There are multiple way one can construct permutation actions connected to $S$ and $T$:

Approach 1: Consider the wreath product $G \wr H:= G^H \rtimes H$, where $H$ acts on $G^H$ via pre-composition with the right multiplication, i.e. ${^h \eta} := x \mapsto \eta(xh)$. Then $(g,h) \mapsto (\eta_g,h)$ with $\eta_g(x):={^x g}$ is an embedding of $G\rtimes H$ into $G^H \rtimes H$.

Wreath products of permutation groups have two natural permutation actions, on the cartesian product of both and on the set of maps from one set to the other. In our case $G^H\rtimes H$ acts both on $S\times H$ and on $S^H$.

You can "visualise" this like so: Every element of $H$ gives you an automorphism of $G$ and therefore a way to twist (permutation) representations of $G$: For every $h\in H$ we can define $^h S$ as the $G$-set which as a copy of $S$, say $\{^h s \mid s\in S\}$, as elements and the action $({^h g})(^h s) := {^h (gs)}$. With this notation, $S\times H$ is just $\bigsqcup_{h\in H} {^h S}$ and $S^H$ is just $\prod_{h\in H} {^h S}$ where $H$ acts by permuting the ${^h S}$ amongst themselves and $G$ acts on the components individually.

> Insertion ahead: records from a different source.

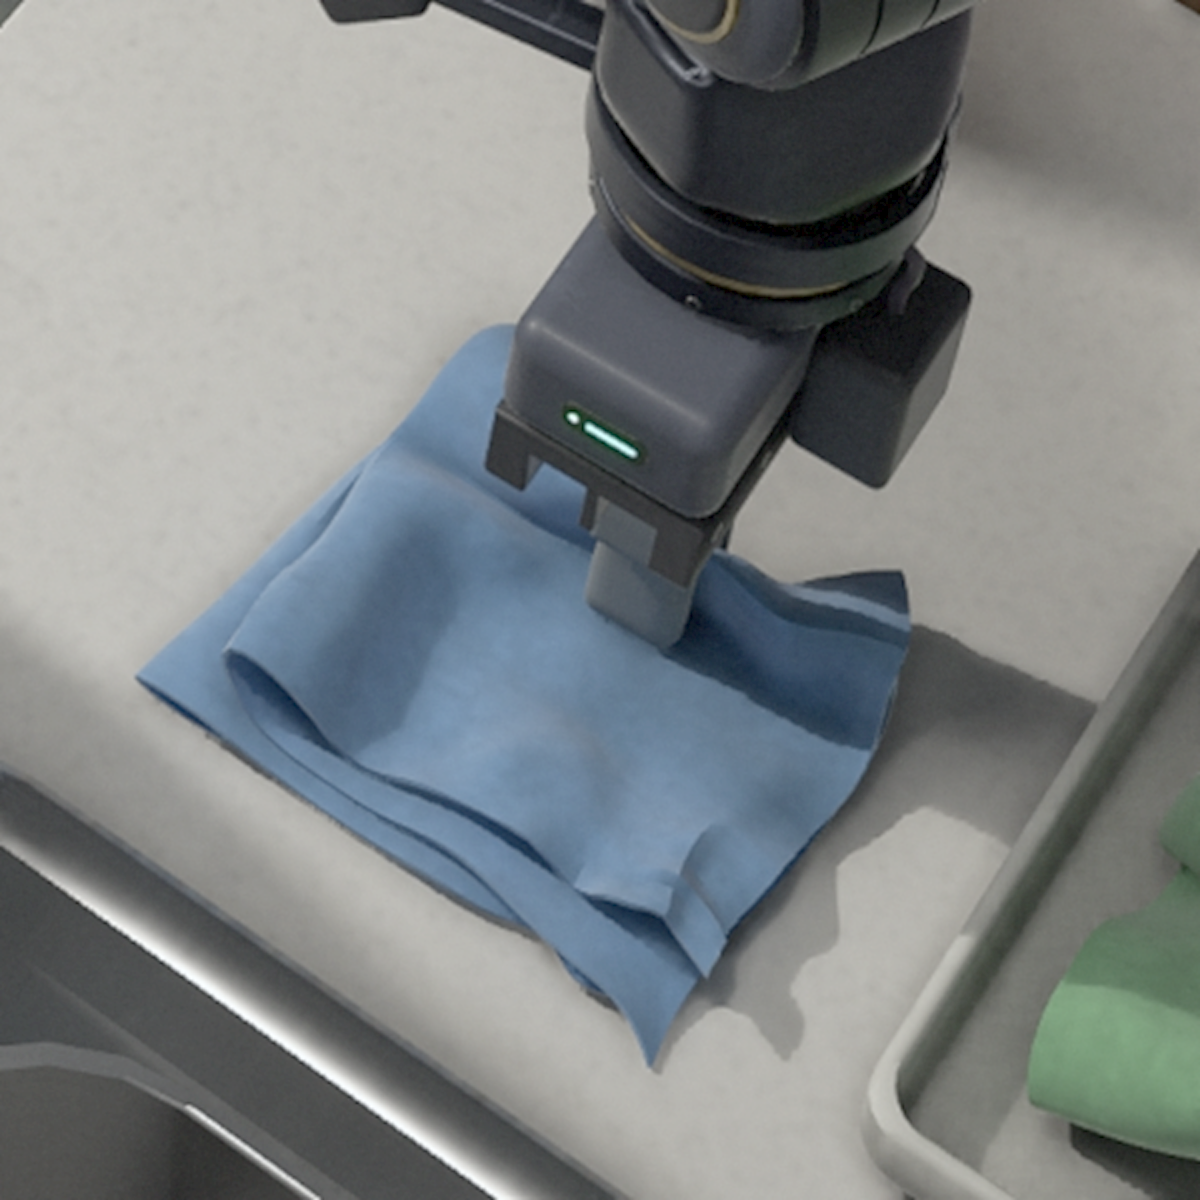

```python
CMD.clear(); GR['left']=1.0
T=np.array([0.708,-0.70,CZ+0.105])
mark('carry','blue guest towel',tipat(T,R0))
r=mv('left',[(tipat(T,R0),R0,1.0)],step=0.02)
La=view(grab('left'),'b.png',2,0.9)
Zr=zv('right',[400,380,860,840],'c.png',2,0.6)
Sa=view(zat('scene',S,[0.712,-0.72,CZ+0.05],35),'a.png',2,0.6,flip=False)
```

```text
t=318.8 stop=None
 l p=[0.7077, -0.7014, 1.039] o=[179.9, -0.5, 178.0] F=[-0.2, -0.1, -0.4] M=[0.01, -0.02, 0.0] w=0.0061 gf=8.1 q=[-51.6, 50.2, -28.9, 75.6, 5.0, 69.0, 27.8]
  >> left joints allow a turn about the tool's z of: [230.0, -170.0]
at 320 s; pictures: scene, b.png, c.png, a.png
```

If you like to think in modules: $k[S\times H]$ equals the induced module $\operatorname{Ind}_{G}^{G\rtimes H}(k[S])$ and $k[S\times H]$ equals what is called the "tensor induction" of $k[S]$.

And of course, once we have that we can combine either of those with the quotient $G^H \rtimes H \twoheadrightarrow H$ and the action of $H$ on $T$ to obtain $G^H \rtimes H$-actions on $S\times H \times T$, $(S\times H)\sqcup T$, $S^H\times T$, $S^H \sqcup T$, $(S\times H)^T$, $(S^H)^T$ etc.

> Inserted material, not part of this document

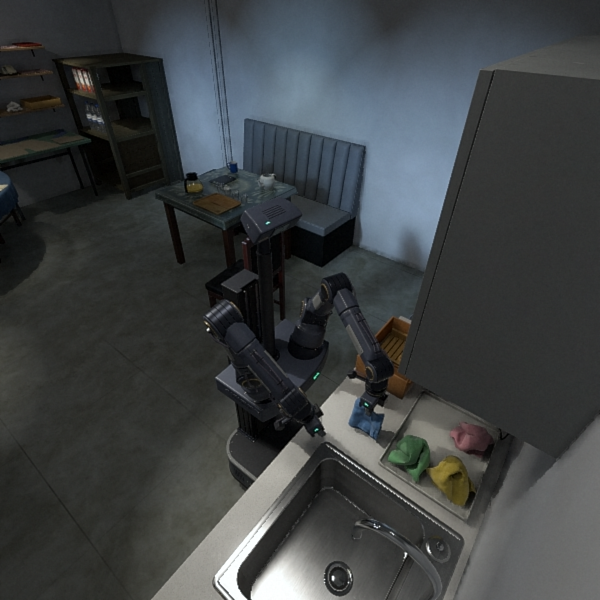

Approach 1.5: Or we can use that $H$ not only has the right-multiplication-action on $H$, but also an commuting action by left-multiplication. In particular, $S\times H$ and $S^H$ not only have the $G \wr H$-action, but also a commuting $H$-action. The second construction is therefore to take $(S\times H)\times_H T$ and $S^H\times_H T$ instead of the cartesian products, i.e. to quotient out the additional $H$-action.

The first set is somewhat connected to your guess $S\times T$, but is smaller in general.

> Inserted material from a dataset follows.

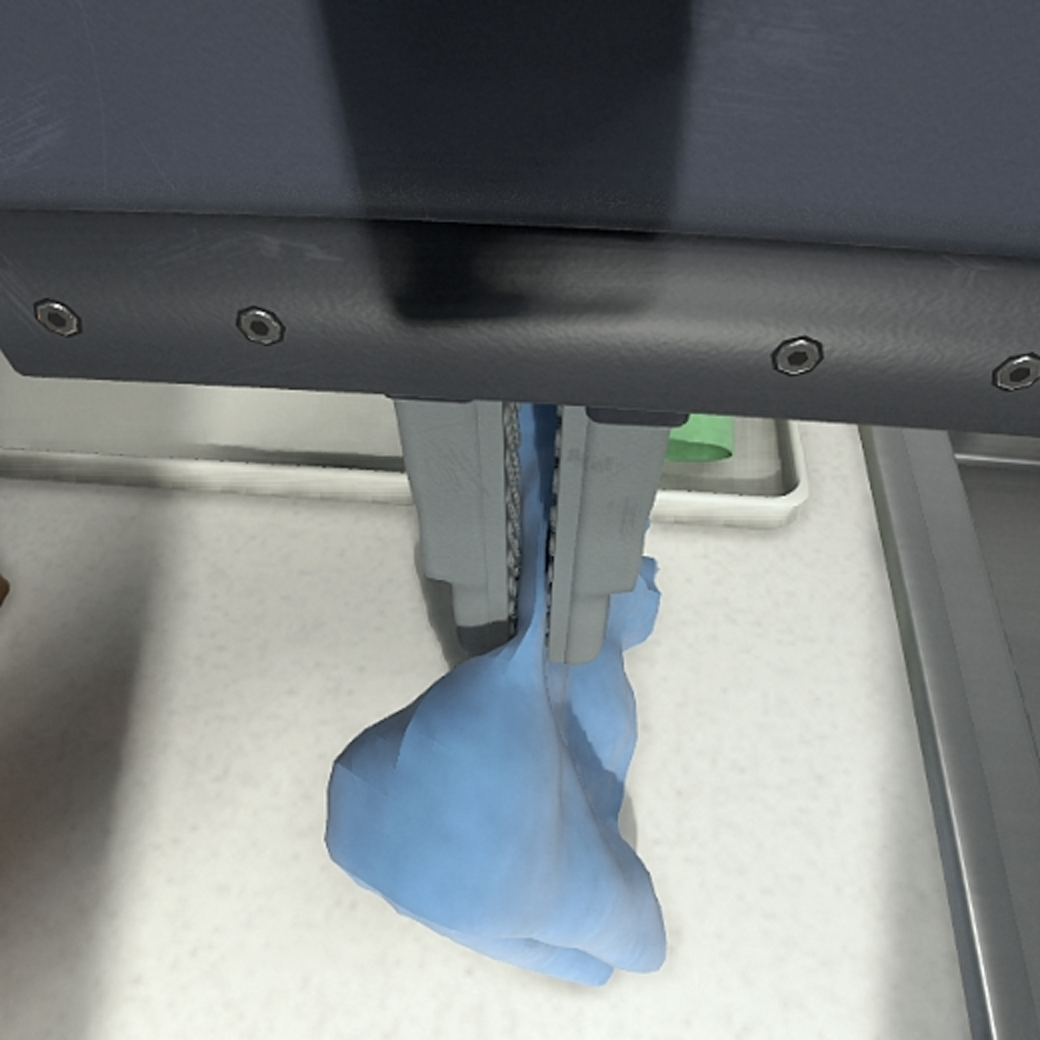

Approach 2 is to think of two actions on the same set $\Omega$. If $G$ and $H$ both act on $\Omega$ and the actions commute in the sense that $^g(^h \omega) = {^h({^g\omega})}$, then $G\times H$ acts on $\Omega$. A typical case of this is what's called a "biset", i.e. a set with an left-$G$-action and a compatible right-$H$-action. Think: $G$ acts via left-multiplication and $H$ acts via right-multiplication on $\Omega$ and we want associativity to hold. Actions of the semidirect product are "twisted bisets" in this sense. Think of them as $H$ acting by conjugation and $G$ acting by left-multiplication on $\Omega$.

What's another object on which $G$ acts by left multiplication and $H$ by conjugation? The set $G^T$. $G$ clearly acts by left multiplication in the image and since both $G$ and $T$ are $H$-sets we get a conjugation action of $H$. Together we get the $G\rtimes H$-action $(^{(g,h)}\gamma)(t) := g\cdot{^h\gamma(^{h^{-1}} t)}$.

Similar in the way $S^H$ was similar to $S\times H$ we can also combine the $H$-action on $G\times T$ with the $G$-action by left multiplication (trivial on $T$) to obtain the $G\rtimes H$-action ${^{(g,h)}(x,t)} := (ghxh^{-1},ht)$.

And of course, we can now combine all of these together to get $G\rtimes H$-actions on $G^T \times S^H$ and other funny looking things.